Не заметили мы и не менее существенного. «В ноябре 1990 года освенцимский международный комитет намеревался заменить Мемориальную доску при входе в лагерь, на которой была указана цифра «четыре миллиона мёртвых», другой, с упоминанием «более миллиона мёртвых» (Разр. моя, В.Д,). Доктор Мориц Гольдштейн, — тот самый, что предупреждал еврейство Германии о страшной опасности для него «самозванной узурпации контроля над духовной жизнью немецкой нации, которая никогда на это не давала евреям мандата!», председатель комитета, воспротивился («Он не оспаривал саму замену, но был против новых цифр, которые — как он сказал — тоже вскоре придётся заменять на более реальные». Ист.:К. Маринеску, «Звёздный путь». Б. 1994 г., Г-Р. Риммас, «Кровь», П. 1994 г. и Люк Розенцвейг, «Лё Монд», 27 янв. 1995 г.).

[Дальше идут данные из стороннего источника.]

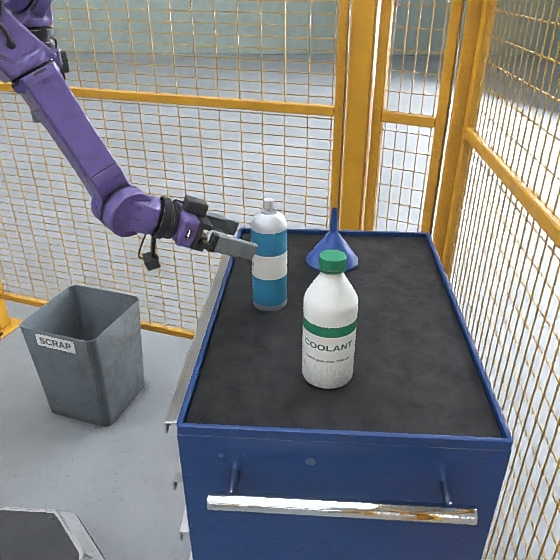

«До 1994 года на одной из Мемориальных досок у входа в концлагерь Биркенау значилось: «Здесь с 1940 по 1945 год четыре миллиона мужчин, женщин и детей замучены и убиты гитлеровцами…». Ныне: «Пусть это место, где нацисты убили полтора миллиона мужчин, женщин и детей, в б о л ь ш и н с т в е евреев из разных стран Европы, всегда будет для человечества криком отчаяния и предостережения» (Разр. моя. В, Д. Ист.: 2 и 3). Сообщения о лавине дальнейших уточнений (?!) заполнили мировую прессу. И «процесс пошел!». Дошел до Израиля. И здесь, в сердце парламентарного клерикализма (можно наоборот), на по новой взволновавший общественность старый вопрос: «Ладно, — миллионом больше, миллионом меньше, — но где же всё таки был Б-г., когда нас, — сколько уж нас там было, — убивали в Европе?», духовный глава израильских сефардов раввин Овадья Иосэф, — мудрец и авторитет непререкаемый, — со свойственной ему прямотою ответил: «Да там и был — в Европе. Вас карал за грехи ваши!». А Михаил Лайгман, тоже раввин и гуру израильского каббализма, ситуацию уточнил: «Власти мира не являются свободными людьми, они являются проводниками высшей силы. Поэтому вы не можете винить их за те или иные их действия…». Так–то вот. Выходит дело, коль скоро Он есть, — «Да будет возвеличено, и восхваляемо великое Имя Его в мире, сотворённом по усмотрению Его…» (Махзор, 13, вечерняя молитва дня искупления). Всезнающий, Всевидящий и ВСЕМОГУЩИЙ, без воли Которого волосу с головы не упасть, да и кирпичу на голову так просто не свалиться, — если Он всё ж таки есть, и оба наших хахама знают, о чём говорят, то самое время тушить свет и виниться. Но теперь уже не в тихую. И не перед собственной совестью, как предполагал я прежде. Но во всеуслышанье. И не перед памятью россиян, убиенных евреями–большевиками в 20–е годы в России. А перед непонятыми и невинно оклеветанными нами нашими с вами убийцами, — убийцами нас, евреев, — во время 2–й Мировой войны. Перед убийцами–европейцами (назовём их хоть как — хоть евро–нацистами, хоть националистами), до седьмого колена, — как предписано было Книгой Книг, — исполнившими в середине прошлого века Божественную Волю Его. Так, что ли?